“You need and you need and you need. You just drain people, Alice. What more do you want from me? I have nothing left to give.”
The words repeat in my head, like a looped photograph, I can see my mother’s face and hear her voice. Over and over.
I break people. It’s what I do. I need and I need and I need, and I drain people of all they have to give until they break.
I told Bea once early on that I break things. I told her I break people. She promised that I would not, could not break her. I reminded her again, as the teen became more and more present that I break people. I told her I was afraid I would break her. She promised again that I could not, would not break her.
I broke her. Last week, Wednesday, I lost my secure base, my soft place to land, my safe person.
I broke my therapist.
I am lost. My heart is breaking. I saw her on Monday, and things are not good. I hid behind a pillow, and then under my blanket, like I usually do. Only this time, I wasn’t hiding because we were talking about trauma memories and feelings that make me want to hide, I was hiding from Bea. Because she no longer feels safe.
She understands that Wednesday was bad. She knew before the session was even over that things had gone horribly wrong. She knows she messed up. She has assured me that I did not break her, that she can handle my stuff. She has apologized for it, owned it, and is willing and committed to repairing the relationship. She has suggested that I may need to get mad, to push her, to fight with her, to test her, time and again in order to find that sense of trust and safety again.

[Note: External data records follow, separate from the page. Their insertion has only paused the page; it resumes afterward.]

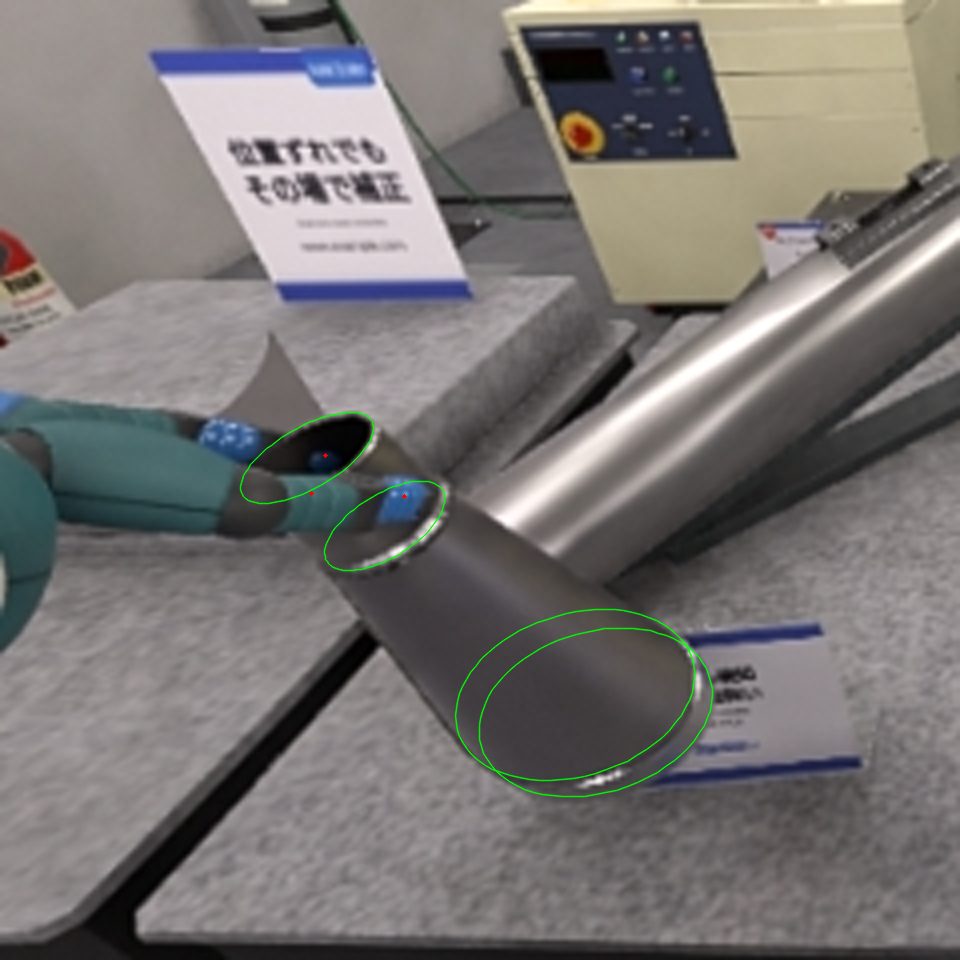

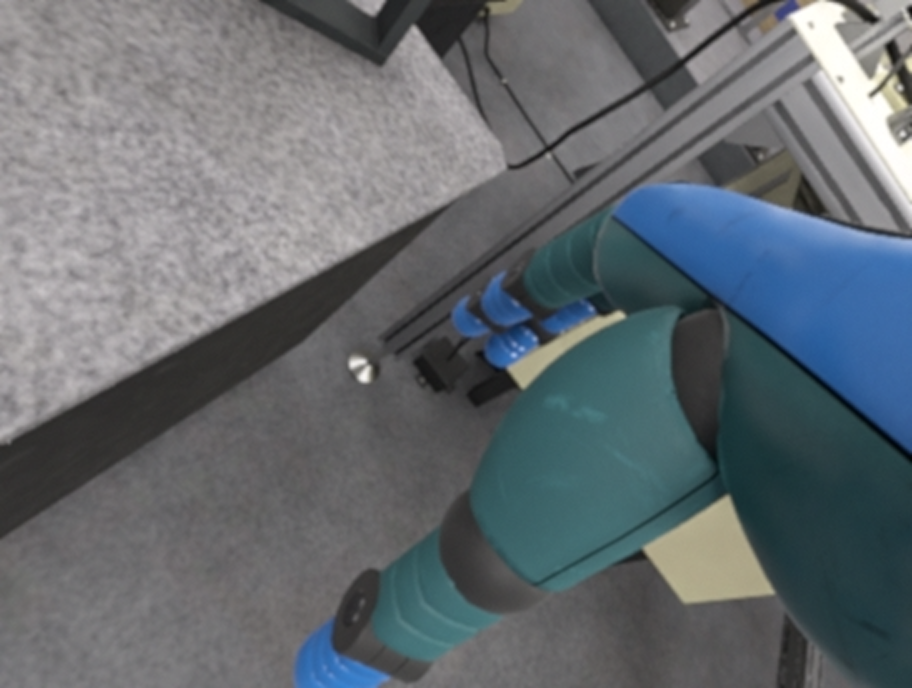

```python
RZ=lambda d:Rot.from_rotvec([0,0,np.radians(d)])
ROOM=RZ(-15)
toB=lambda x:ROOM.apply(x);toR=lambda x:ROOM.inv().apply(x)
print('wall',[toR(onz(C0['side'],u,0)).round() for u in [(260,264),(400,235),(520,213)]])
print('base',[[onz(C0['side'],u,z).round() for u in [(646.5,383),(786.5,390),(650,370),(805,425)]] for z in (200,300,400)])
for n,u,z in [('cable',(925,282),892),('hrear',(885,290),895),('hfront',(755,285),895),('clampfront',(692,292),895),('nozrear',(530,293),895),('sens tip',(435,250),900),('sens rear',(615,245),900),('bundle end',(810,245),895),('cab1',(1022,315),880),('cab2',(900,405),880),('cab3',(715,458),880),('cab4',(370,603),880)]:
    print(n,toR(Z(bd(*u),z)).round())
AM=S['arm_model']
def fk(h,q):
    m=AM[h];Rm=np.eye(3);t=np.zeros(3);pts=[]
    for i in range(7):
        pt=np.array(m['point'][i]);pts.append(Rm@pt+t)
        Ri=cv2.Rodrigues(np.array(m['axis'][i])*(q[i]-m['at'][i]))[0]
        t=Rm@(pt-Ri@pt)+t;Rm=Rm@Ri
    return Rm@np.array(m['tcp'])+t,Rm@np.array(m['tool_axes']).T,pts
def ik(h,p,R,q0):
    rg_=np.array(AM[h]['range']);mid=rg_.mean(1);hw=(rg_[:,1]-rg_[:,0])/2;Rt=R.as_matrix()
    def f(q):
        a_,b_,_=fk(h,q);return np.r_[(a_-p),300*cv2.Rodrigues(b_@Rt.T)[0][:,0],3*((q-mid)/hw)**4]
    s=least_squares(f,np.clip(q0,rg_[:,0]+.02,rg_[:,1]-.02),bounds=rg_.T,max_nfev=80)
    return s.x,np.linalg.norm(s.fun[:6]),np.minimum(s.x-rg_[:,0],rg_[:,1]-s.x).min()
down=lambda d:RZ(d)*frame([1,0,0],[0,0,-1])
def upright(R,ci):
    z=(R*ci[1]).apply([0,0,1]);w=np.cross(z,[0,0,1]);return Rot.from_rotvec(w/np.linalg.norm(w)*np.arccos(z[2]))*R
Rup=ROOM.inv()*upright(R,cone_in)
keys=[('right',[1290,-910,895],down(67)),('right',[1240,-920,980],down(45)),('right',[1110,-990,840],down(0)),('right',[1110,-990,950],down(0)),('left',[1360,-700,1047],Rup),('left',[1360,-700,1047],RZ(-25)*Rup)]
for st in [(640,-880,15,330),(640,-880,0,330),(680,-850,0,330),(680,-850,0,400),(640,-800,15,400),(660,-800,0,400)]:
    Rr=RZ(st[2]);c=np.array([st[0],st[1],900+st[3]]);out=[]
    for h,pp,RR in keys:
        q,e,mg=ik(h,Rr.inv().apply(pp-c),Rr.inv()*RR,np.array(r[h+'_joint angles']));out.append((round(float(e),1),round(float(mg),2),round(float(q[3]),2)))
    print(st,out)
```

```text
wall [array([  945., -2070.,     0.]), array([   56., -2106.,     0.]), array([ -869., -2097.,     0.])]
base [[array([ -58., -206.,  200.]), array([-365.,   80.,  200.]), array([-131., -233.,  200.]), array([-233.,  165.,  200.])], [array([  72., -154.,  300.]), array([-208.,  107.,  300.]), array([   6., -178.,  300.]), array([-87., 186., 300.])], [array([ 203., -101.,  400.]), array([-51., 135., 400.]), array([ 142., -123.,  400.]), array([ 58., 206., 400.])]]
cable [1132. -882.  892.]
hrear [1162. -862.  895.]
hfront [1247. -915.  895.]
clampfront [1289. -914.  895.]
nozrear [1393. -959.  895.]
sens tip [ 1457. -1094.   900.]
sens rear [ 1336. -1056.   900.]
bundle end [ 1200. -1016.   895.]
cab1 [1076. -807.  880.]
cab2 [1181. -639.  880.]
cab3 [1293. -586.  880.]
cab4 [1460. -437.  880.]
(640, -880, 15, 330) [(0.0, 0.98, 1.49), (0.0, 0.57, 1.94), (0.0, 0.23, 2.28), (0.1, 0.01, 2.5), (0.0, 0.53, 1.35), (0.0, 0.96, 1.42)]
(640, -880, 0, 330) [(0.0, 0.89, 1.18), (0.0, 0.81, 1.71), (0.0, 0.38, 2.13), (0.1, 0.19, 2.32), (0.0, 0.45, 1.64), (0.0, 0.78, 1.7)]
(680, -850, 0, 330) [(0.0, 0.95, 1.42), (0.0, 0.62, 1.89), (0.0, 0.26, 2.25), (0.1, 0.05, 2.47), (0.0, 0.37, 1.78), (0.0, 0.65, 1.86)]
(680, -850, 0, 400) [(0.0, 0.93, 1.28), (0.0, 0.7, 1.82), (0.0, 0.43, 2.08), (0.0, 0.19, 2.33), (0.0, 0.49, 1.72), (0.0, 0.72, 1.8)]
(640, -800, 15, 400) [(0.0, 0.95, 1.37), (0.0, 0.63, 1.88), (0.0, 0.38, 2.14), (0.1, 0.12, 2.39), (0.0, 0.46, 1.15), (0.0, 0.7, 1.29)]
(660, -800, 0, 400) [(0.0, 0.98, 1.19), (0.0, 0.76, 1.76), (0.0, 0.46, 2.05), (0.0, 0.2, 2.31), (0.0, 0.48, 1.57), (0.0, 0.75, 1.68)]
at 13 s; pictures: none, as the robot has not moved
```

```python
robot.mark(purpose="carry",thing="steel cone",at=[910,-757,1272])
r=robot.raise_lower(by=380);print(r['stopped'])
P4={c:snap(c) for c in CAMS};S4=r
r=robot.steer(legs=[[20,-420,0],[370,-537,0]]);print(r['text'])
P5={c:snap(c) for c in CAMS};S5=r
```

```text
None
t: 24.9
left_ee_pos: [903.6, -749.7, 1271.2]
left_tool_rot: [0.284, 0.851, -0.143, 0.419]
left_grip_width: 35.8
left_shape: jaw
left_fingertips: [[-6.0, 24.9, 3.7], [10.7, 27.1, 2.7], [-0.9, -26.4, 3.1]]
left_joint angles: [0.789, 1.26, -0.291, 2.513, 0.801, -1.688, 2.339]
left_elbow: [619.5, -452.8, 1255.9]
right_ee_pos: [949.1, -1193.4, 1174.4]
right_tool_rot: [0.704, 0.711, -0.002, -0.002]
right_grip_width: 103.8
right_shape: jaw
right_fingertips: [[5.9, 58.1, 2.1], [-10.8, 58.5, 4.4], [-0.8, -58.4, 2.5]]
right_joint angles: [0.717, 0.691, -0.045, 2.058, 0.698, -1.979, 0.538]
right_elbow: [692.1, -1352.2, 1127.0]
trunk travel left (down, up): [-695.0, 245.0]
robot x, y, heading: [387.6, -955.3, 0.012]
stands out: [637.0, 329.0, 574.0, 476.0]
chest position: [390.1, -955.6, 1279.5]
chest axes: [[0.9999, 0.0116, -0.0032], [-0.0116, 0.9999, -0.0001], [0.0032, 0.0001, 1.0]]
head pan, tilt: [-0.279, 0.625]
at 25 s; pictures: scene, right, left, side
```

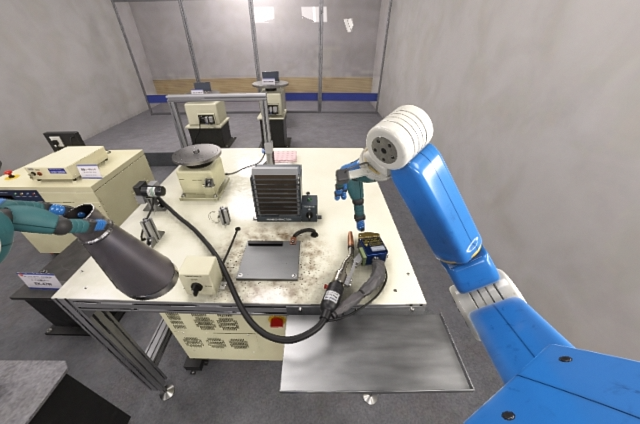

I don’t know if this can be repaired. I don’t know if I can trust her again. This was a bad one guys. The worst rupture we have had. In the past, Bea’s mistakes have all been about helping me– however misinformed– or her caring about me, or even about her lack of time (as in this past fall). Our ruptures have never been because of something I did, or needed, they have never been caused because she just plain couldn’t deal with me. THIS is different. And it is bad. Really bad and really painful.
I still can not write about broken Wednesday, or even about Monday. I don’t have words. I’m not in a good place right now.
I broke my therapist.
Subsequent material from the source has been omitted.